Railway station in Tamil Nadu, India

Kelamangalam railway station is one of the intermediate railway stations between Hosur railway station and Dharmapuri railway station.

==Railway station==
Kelamangalam railway station is located in Krishnagiri district of Tamil Nadu on Salem junction railway station to Bangalore city junction railway station line. This railway line is non-electrified single line, so many level crosses occur between passenger trains and express trains in the station. The Kelamangalam railway station is fifteen kilometres from Hosur railway station. Kelamangalam railway station is one of the intermediate railway station in Bengaluru to Salem line. This is a Passenger trains stoppage railway station.

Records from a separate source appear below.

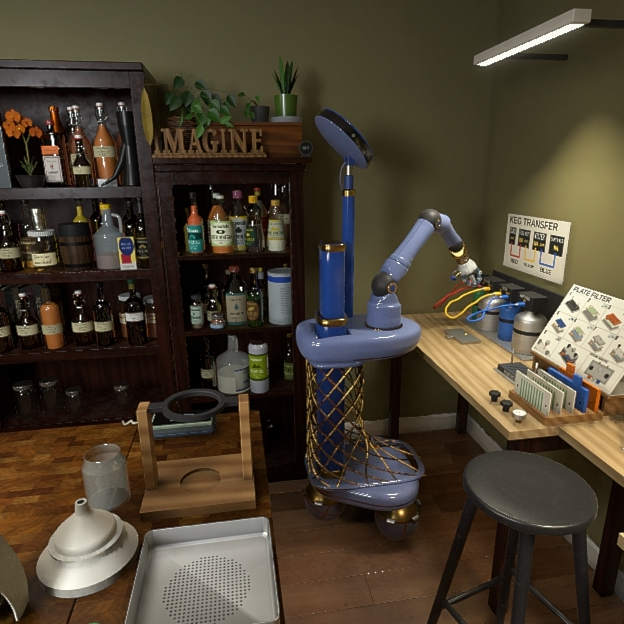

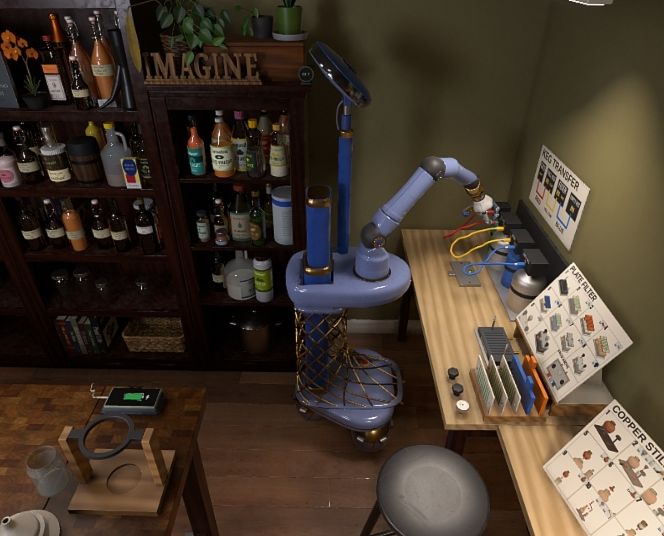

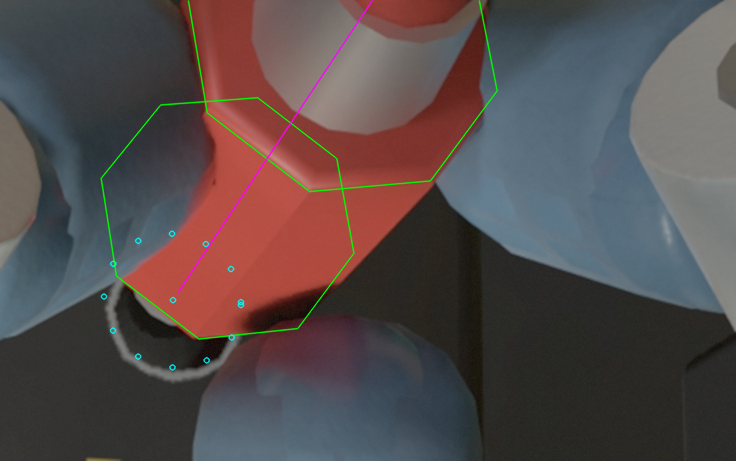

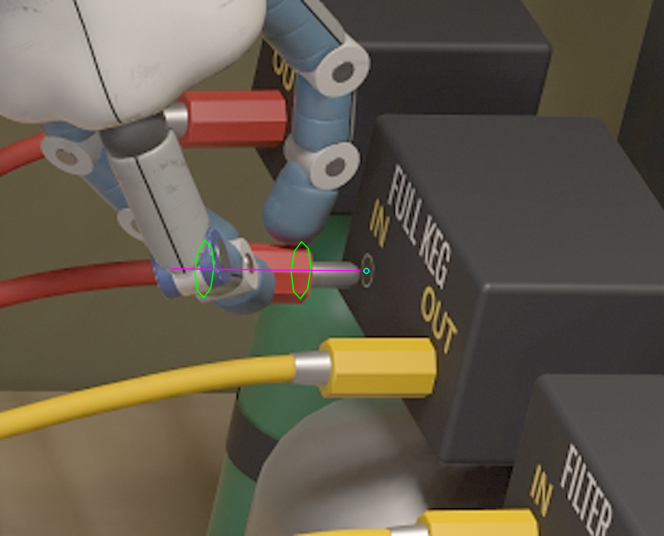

It belongs to South Western Railway, Bangalore Cy Jn. Neighbouring stations are Periyanaga Thumai, Hosur. A nearby major railway station is Bangalore Cy Jn and Airport is Bengaluru International Airport. Total No express trains stop at this station.

==Tourist places==
Tourist places near by Kelamangalam are
- Bangalore
- Hogenakkal
- Savandurga
- Bheemeshwari
- MM Hills

== Impact on Locals ==
Around Kelamangalam village working people are using railways daily to commute to Hosur, Bengaluru and Dharmapuri by this passenger train transport. Small businesses and hawkers earn their living by selling vegetables, fruits and packaged food in these passenger trains.